Cross-validation for Dimensionality Reduction

Quick Example: Finding the Right Number of Components

Let’s use the iris dataset to find the optimal number of PCA components via reconstruction error.

set.seed(123)
X <- as.matrix(iris[, 1:4])  # 150 samples x 4 features

# Create 5-fold cross-validation splits
K <- 5
fold_ids <- sample(rep(1:K, length.out = nrow(X)))
folds <- lapply(1:K, function(k) list(
  train = which(fold_ids != k),
  test  = which(fold_ids == k)
))

Define the fitting and measurement functions. The measurement function projects test data, reconstructs it, and computes RMSE:

fit_pca <- function(train_data, ncomp) {
  pca(train_data, ncomp = ncomp, preproc = center())
}

measure_reconstruction <- function(model, test_data) {
  # Project test data to score space
 scores <- project(model, test_data)

  # Reconstruct: scores %*% t(loadings), then reverse centering
 recon <- scores %*% t(model$v)
  recon <- inverse_transform(model$preproc, recon)

  # Compute RMSE
  rmse <- sqrt(mean((test_data - recon)^2))
  tibble::tibble(rmse = rmse)
}

Now run cross-validation for 1–4 components:

results_list <- lapply(1:4, function(nc) {
  cv_res <- cv_generic(
    data = X,
    folds = folds,
    .fit_fun = fit_pca,
    .measure_fun = measure_reconstruction,
    fit_args = list(ncomp = nc),
    backend = "serial"
  )
  # Extract RMSE from each fold and average
  fold_rmse <- sapply(cv_res$metrics, function(m) m$rmse)
  data.frame(ncomp = nc, rmse = mean(fold_rmse))
})

cv_results <- do.call(rbind, results_list)
print(cv_results)
#>   ncomp         rmse
#> 1     1 2.949027e-01
#> 2     2 1.603380e-01
#> 3     3 7.673558e-02
#> 4     4 4.440794e-16

Two components capture most of the structure; additional components yield diminishing returns.

Understanding the Output

The cv_generic() function returns a tibble with three columns:

fold: The fold number (integer)
model: The fitted model for that fold (list column)
metrics: Performance metrics for that fold (list column of tibbles)

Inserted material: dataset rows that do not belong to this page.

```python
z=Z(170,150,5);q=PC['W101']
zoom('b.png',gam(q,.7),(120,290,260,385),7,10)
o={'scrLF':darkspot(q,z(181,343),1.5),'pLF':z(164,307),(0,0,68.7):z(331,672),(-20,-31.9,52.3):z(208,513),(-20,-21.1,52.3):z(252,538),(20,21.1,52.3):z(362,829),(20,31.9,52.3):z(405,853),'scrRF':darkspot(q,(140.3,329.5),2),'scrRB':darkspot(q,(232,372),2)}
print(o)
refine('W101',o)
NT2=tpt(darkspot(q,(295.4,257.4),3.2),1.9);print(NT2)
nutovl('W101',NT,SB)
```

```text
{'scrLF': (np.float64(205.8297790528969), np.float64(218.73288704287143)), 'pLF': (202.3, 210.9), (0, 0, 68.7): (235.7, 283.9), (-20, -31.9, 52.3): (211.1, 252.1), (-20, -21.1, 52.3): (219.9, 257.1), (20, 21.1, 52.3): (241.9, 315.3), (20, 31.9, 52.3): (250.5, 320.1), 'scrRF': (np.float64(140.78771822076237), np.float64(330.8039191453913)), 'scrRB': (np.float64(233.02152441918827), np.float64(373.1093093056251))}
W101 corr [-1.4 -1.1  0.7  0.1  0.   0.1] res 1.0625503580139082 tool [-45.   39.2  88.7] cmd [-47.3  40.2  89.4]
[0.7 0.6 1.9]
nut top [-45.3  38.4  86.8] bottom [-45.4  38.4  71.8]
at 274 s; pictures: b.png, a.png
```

# Run CV once to inspect the structure
cv_example <- cv_generic(
  X, folds,
  .fit_fun = fit_pca,
  .measure_fun = measure_reconstruction,
  fit_args = list(ncomp = 2)
)

# Structure overview
str(cv_example, max.level = 1)
#> tibble [5 × 3] (S3: tbl_df/tbl/data.frame)

# Extract metrics from all folds
all_metrics <- dplyr::bind_rows(cv_example$metrics)
print(all_metrics)
#> # A tibble: 5 × 1
#>    rmse
#>   <dbl>
#> 1 0.157
#> 2 0.135
#> 3 0.181
#> 4 0.132
#> 5 0.197

Custom Cross-validation Scenarios

Scenario 1: Comparing Preprocessing Strategies

Use cv_generic() to compare centering alone versus z-scoring:

prep_center <- center()
prep_zscore <- colscale(center(), type = "z")

fit_with_prep <- function(train_data, ncomp, preproc) {
  pca(train_data, ncomp = ncomp, preproc = preproc)
}

# Compare both strategies with 3 components
cv_center <- cv_generic(
  X, folds,
  .fit_fun = fit_with_prep,
  .measure_fun = measure_reconstruction,
  fit_args = list(ncomp = 3, preproc = prep_center)
)

cv_zscore <- cv_generic(
  X, folds,
  .fit_fun = fit_with_prep,
  .measure_fun = measure_reconstruction,
  fit_args = list(ncomp = 3, preproc = prep_zscore)
)

rmse_center <- mean(sapply(cv_center$metrics, `[[`, "rmse"))
rmse_zscore <- mean(sapply(cv_zscore$metrics, `[[`, "rmse"))

cat("Center only - RMSE:", round(rmse_center, 4), "\n")
#> Center only - RMSE: 0.0764
cat("Z-score     - RMSE:", round(rmse_zscore, 4), "\n")
#> Z-score     - RMSE: 0.1053

For iris, centering alone performs slightly better since the variables are already on similar scales.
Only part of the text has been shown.